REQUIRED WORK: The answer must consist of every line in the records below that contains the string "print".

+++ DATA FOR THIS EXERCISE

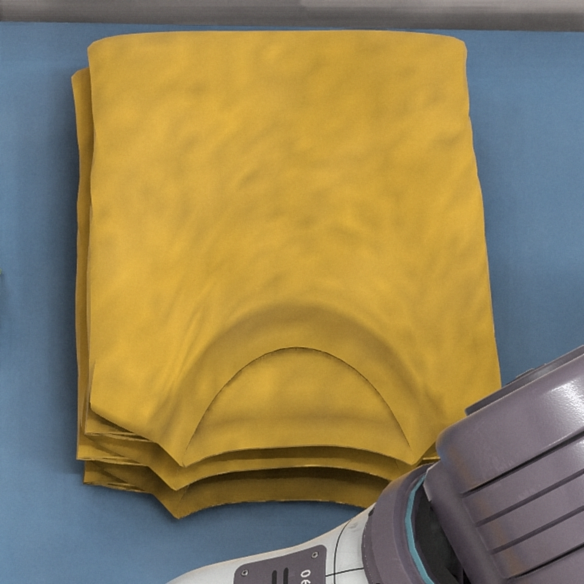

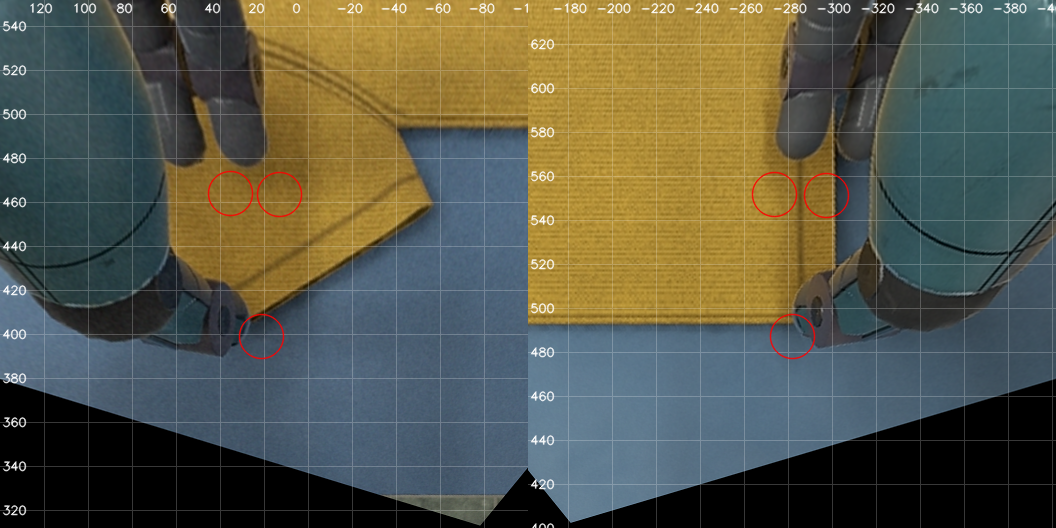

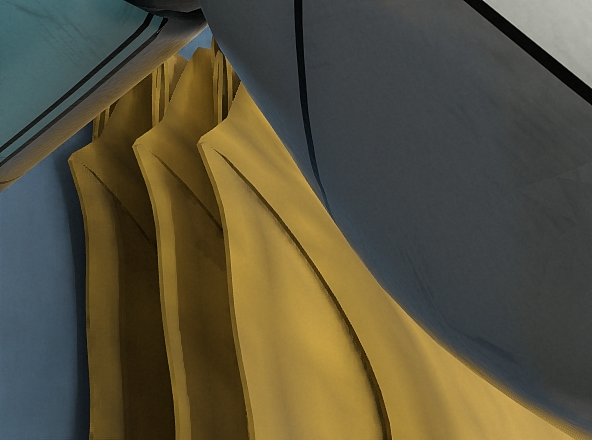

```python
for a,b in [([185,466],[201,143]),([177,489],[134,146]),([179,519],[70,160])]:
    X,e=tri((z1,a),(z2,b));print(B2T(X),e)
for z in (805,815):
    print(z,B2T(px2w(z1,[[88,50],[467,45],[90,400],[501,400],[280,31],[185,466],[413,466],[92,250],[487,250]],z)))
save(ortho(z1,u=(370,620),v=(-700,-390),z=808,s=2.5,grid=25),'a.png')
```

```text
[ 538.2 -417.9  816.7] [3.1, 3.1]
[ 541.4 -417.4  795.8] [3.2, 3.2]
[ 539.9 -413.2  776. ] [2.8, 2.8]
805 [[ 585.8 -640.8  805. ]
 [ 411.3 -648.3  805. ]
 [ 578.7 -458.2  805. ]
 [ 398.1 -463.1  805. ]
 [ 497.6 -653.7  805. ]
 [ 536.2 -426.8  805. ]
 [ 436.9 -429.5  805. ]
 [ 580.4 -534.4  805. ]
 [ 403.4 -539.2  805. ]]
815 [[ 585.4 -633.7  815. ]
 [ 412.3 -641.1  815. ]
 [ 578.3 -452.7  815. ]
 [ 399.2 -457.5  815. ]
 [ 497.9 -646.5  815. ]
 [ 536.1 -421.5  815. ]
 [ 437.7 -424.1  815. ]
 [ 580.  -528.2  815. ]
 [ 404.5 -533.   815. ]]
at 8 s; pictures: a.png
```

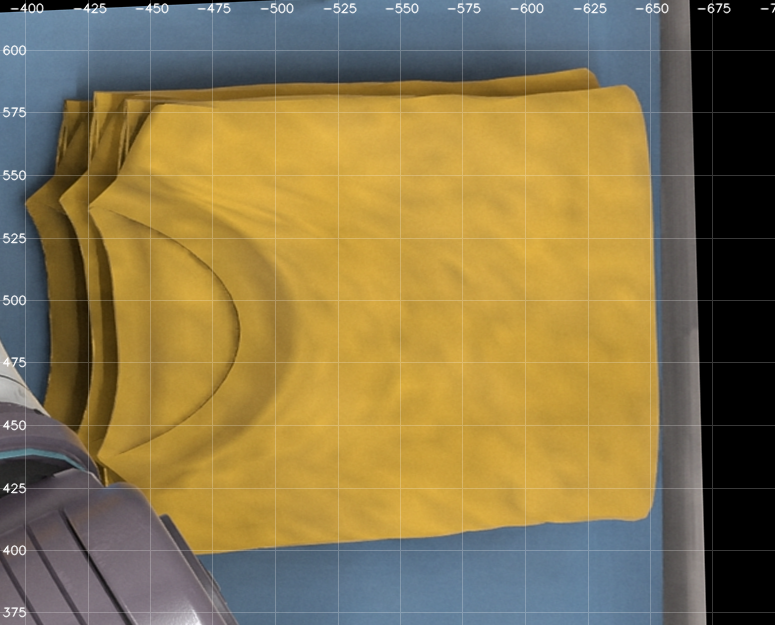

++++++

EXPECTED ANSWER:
    X,e=tri((z1,a),(z2,b));print(B2T(X),e)
    print(z,B2T(px2w(z1,[[88,50],[467,45],[90,400],[501,400],[280,31],[185,466],[413,466],[92,250],[487,250]],z)))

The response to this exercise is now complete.